I dread to think of the pap that is going to replace these intelligent, critically analytical and nationally important programmes. I can barely contemplate the thought of yet another programme dishing up comments such as “send us an email and tell us what you think about…” to replace serious journalism. Having just been in the UK and seen what dross the BBC is now being forced to serve up in the push for “relevance”, I can only imagine that the ABC management, like lemmings, have signed up with the same media strategic planning fad.

I can only assume that we are headed down the same road that ABC Local Radio has gone, where everyone is referred to as “mate” and serious analysis is replaced by interviews which are poorly hidden advertisements or where the current crop of presenters demonstrate there own lack of education or breadth of knowledge and chat as if they’re propping the bar at the “local”. Or perhaps that’s why it’s called “local radio”!

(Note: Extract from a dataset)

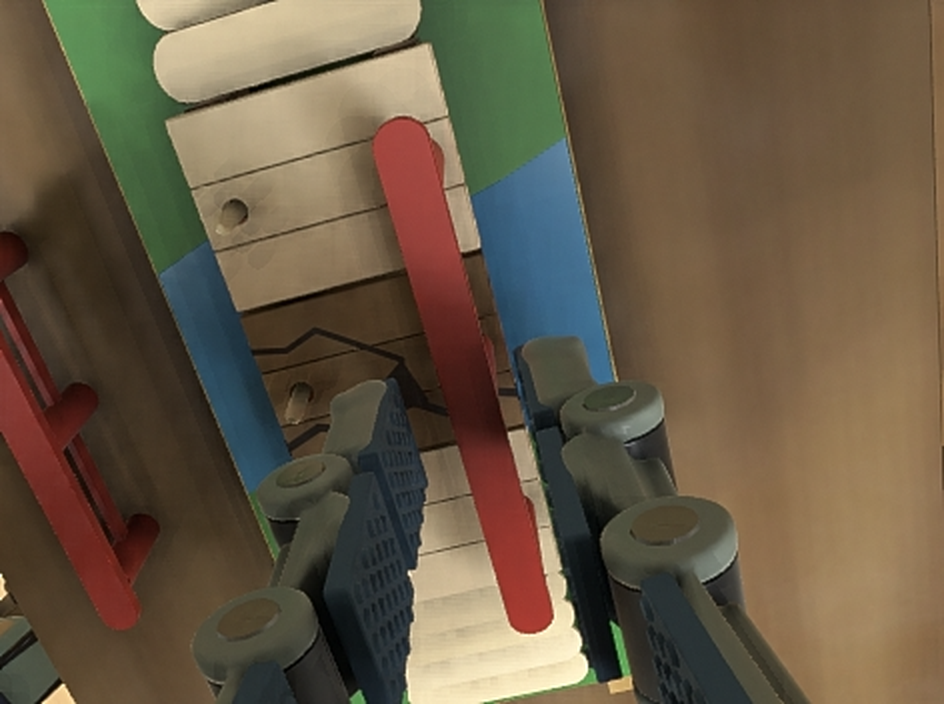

I’m looking forward to an ABC version of Kochy and Mel doing a more “socially relevant” form of the Religion Report. Still I shouldn’t be surprised as it was inevitable that the ABC would move down this path of trite “relevance” in pursuit of market share and under pressure from the government bean-counters. Which they may get, but then it’ll just be a copy of Seven, Nine and Ten and 2GB and all that lot.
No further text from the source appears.